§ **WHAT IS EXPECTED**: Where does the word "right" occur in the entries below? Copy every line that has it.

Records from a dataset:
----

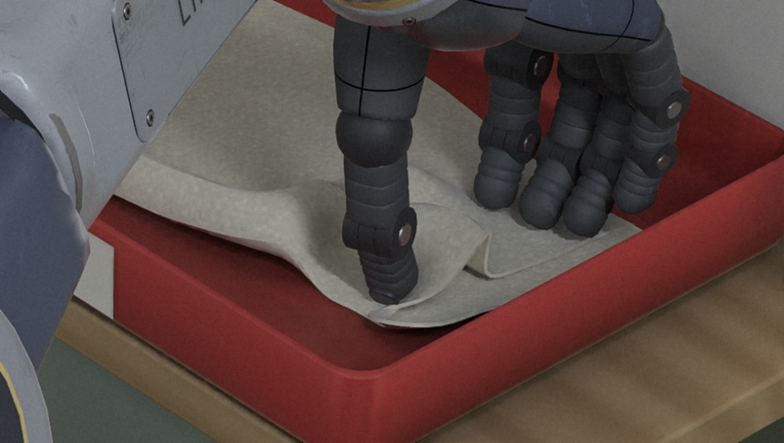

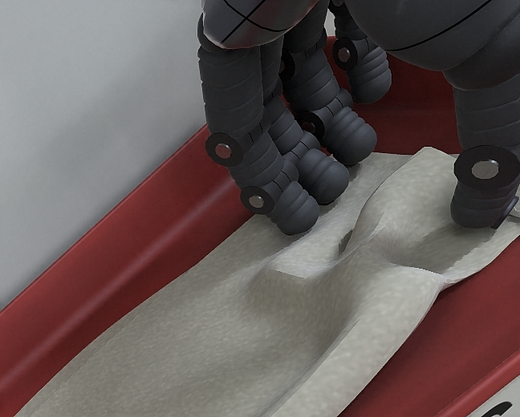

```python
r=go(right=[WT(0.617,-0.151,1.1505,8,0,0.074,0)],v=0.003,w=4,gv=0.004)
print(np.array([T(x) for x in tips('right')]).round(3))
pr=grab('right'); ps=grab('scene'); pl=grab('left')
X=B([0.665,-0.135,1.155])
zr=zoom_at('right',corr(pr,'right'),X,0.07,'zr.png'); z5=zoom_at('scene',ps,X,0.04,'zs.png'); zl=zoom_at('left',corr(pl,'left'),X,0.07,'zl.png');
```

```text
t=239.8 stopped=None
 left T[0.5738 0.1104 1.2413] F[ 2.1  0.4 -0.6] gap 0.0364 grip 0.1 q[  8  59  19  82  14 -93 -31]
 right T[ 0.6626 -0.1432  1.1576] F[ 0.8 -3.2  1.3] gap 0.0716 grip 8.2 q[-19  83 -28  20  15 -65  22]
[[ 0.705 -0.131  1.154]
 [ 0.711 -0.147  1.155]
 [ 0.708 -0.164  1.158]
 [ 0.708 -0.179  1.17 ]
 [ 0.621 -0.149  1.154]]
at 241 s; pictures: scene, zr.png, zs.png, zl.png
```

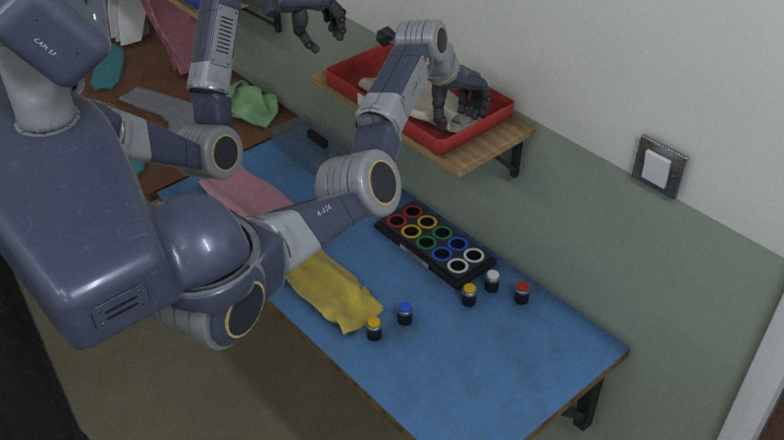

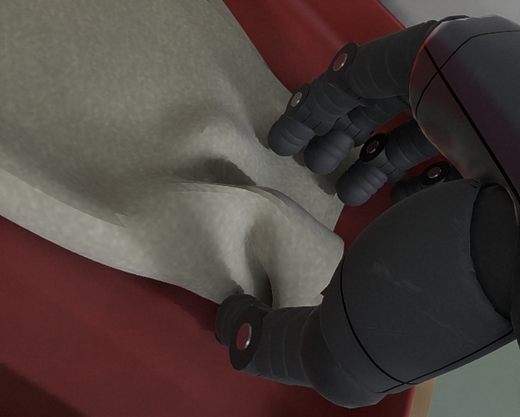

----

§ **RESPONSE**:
r=go(right=[WT(0.617,-0.151,1.1505,8,0,0.074,0)],v=0.003,w=4,gv=0.004)
print(np.array([T(x) for x in tips('right')]).round(3))
pr=grab('right'); ps=grab('scene'); pl=grab('left')
zr=zoom_at('right',corr(pr,'right'),X,0.07,'zr.png'); z5=zoom_at('scene',ps,X,0.04,'zs.png'); zl=zoom_at('left',corr(pl,'left'),X,0.07,'zl.png');
 right T[ 0.6626 -0.1432  1.1576] F[ 0.8 -3.2  1.3] gap 0.0716 grip 8.2 q[-19  83 -28  20  15 -65  22]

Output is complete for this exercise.